Carl Lowenstein wrote:

Apolgies for the somewhat testy tone above.


I'm going to pretend I didn't read it. ;-)

More information, gathered more at leisure.


How long does it take just to read the CD?
$ time dd if=/dev/scd0 of=/dev/null bs=2k
2m 20.5s


Is this the user + sys time, or the real time?

Hmm... do you know if K3b is reading in 2k chunks? I'm wondering if it's doing something stupid like reading a byte at a time and without any buffering.

None of this explains why it takes 20 minutes to compute the MD5 sum
of the hard-drive file within the K3b "write and check CD" procedure.
Nor does it explain why it takes 20 minutes to read the CD image and
compute its MD5 sum in the same procedure.


Okay. Now I'm really confused here. Are you saying that when K3b does a read and check against the CD drive, it completes in less than 1/10th the time it takes to do the same thing with the same data, but reading from your hard drive?

There must be some weird software interference to make the whole
process take something like 5x to 6x the sum of its parts.
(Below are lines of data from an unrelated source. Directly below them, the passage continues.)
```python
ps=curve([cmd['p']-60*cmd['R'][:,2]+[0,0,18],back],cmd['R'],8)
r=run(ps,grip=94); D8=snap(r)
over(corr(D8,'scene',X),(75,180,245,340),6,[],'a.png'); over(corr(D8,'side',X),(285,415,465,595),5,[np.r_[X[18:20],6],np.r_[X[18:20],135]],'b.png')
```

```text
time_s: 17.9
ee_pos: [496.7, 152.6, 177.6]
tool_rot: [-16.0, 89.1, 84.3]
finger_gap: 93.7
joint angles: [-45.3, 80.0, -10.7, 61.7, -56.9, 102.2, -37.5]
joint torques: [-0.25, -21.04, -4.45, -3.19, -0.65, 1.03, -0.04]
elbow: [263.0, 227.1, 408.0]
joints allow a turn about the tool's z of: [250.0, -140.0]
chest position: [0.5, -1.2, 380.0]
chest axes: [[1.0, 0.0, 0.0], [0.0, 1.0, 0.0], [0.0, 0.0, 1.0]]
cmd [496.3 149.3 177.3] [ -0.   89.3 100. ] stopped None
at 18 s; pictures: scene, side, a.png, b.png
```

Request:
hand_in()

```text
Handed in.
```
There
should be little overlap between the CPU-bound MD5sum and the
I/O-bound disk reading.


It almost seems like K3b is doing more than just reading and computing md5sums when it's doing this work.

If this demonstrates the advantages of ObjectOriented Programming, I
don't see it.


Sigh. One of the challenges with analysing performance problems is avoiding drawing conclusions through prejudices. In your original post, you referred to the MD5 algorithm employed by K3b as being "obfuscated" and suggested that this was the source of the problem. In fact, the code used to implement the algorithm is actually from RSA's own reference library for MD5. With modern compilers (including gcc), its performance is virtually indistinguishable from the C implementation.

Blaming OOP is a particularly bad choice here. Unlike the languages you pointed to on that web page, C++'s runtime is a basically a superset of C's, and C++ is structured in such a way that "you only pay the price for the features you use". The C++ md5 implementation doesn't use any features (OOP or otherwise) that impose a performance penalty over C, so it is no suprise that it exhibits similar performance. Indeed, the Perl and Python implementations on the page you pointed to are both non-OOP in structure and in terms of features they take advantage of, and their performance problems don't stem from anything about OOP.

What is really missing here is a profile of K3b when all this is going on. I suspect running something like oprofile on your system (after you install debug info) while this is going on will prove to very enlightening. If you're interested in fixing this problem, that should be your first step. I'll be truly surprised if the bulk of it's time is spent doing the md5 calculations. I suspect the code is either doing something else entirely that we're not aware of or is spending a lot of time interfacing either with the I/O subsystem or the md5 library. If it's the latter, I'd expect this problem could be cleared up fairly easily by removing the bad bits of code.